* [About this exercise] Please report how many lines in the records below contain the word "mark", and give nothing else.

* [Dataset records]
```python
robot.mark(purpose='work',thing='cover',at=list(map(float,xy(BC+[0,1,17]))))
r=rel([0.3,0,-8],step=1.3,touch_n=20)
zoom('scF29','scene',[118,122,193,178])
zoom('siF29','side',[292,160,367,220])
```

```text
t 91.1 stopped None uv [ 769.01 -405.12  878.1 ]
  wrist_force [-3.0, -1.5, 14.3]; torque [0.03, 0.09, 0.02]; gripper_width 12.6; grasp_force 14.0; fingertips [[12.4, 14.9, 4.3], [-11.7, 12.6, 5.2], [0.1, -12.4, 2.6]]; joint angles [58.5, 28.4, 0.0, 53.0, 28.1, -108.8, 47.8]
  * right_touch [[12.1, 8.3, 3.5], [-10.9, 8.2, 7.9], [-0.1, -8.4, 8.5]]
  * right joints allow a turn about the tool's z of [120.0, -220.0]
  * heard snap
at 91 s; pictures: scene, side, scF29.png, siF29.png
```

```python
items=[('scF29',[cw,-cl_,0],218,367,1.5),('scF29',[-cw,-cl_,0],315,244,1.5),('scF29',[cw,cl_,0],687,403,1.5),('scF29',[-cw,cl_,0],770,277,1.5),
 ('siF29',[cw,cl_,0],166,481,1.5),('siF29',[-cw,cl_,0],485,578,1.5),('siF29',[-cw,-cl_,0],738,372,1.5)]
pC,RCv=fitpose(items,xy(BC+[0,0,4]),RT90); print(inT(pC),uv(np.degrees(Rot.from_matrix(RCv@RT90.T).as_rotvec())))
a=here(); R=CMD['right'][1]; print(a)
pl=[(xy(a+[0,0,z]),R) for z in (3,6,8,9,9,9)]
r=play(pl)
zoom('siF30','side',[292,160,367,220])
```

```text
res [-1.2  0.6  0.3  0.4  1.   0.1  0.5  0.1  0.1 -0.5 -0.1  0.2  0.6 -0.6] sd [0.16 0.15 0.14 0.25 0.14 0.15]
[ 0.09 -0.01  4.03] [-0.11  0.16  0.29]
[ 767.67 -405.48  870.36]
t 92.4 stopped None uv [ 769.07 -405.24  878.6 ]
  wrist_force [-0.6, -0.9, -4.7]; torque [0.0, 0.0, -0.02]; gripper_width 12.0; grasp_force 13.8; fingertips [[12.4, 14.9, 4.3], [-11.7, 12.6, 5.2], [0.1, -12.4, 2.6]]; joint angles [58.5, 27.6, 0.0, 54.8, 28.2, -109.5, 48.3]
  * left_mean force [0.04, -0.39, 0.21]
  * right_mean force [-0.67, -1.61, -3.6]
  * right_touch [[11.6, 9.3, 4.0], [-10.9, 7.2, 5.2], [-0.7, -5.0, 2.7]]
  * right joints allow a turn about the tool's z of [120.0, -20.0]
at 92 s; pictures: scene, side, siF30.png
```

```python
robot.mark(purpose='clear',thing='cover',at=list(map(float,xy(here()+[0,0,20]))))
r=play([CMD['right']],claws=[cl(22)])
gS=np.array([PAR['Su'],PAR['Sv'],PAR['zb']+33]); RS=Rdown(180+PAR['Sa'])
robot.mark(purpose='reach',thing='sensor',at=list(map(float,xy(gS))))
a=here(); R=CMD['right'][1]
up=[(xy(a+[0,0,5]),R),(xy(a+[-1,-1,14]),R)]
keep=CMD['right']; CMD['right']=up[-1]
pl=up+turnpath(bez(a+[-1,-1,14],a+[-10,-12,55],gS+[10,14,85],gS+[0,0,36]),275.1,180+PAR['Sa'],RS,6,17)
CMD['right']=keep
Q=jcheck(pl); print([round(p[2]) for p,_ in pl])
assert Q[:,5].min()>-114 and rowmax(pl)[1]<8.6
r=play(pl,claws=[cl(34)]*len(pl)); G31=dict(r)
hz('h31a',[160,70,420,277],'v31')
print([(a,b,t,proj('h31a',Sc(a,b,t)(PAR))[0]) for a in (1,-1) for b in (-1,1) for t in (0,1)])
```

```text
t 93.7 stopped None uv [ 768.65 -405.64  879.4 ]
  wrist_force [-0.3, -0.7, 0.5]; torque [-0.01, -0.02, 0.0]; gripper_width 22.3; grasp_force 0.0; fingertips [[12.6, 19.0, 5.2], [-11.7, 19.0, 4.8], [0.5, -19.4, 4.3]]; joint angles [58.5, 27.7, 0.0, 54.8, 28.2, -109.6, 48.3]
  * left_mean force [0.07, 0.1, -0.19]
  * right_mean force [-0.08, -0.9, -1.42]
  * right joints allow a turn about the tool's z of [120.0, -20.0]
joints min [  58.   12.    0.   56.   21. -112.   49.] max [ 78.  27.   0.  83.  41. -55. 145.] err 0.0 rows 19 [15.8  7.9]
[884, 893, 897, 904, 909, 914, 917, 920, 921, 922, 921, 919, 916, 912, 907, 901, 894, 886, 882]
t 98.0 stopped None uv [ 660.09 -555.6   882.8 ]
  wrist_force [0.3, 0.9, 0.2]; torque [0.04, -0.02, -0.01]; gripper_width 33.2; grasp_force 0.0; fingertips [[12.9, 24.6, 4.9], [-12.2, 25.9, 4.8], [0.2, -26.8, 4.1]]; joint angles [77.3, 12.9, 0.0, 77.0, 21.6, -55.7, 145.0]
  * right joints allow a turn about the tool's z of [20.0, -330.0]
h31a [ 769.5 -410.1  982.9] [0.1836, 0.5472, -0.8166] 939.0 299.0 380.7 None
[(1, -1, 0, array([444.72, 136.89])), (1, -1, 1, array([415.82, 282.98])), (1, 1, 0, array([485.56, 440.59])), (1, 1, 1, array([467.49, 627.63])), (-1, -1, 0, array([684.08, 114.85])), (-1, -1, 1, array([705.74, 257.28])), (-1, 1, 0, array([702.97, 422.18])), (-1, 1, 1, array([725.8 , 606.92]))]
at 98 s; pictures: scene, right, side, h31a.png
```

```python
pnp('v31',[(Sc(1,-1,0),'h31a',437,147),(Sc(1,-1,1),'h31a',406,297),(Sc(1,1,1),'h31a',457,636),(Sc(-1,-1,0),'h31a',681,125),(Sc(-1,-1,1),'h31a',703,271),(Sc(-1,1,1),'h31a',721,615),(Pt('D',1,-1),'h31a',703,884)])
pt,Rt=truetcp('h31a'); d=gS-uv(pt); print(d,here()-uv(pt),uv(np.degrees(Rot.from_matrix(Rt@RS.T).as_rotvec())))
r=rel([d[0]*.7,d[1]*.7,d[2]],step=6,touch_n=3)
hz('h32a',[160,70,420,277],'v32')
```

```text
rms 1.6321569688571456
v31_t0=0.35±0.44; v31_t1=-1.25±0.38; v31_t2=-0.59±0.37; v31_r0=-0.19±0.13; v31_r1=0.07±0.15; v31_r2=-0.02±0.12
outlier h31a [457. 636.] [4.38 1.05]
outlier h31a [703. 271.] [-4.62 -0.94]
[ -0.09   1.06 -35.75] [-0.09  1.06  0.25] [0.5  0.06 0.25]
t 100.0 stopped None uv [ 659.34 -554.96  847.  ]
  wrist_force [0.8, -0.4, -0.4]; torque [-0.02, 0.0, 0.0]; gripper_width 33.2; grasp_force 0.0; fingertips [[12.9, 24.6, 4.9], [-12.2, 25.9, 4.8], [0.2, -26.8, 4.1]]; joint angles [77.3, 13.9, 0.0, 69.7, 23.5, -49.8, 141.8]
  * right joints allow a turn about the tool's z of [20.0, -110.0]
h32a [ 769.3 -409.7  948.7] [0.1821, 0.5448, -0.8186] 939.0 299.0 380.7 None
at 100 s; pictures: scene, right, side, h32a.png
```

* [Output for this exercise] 3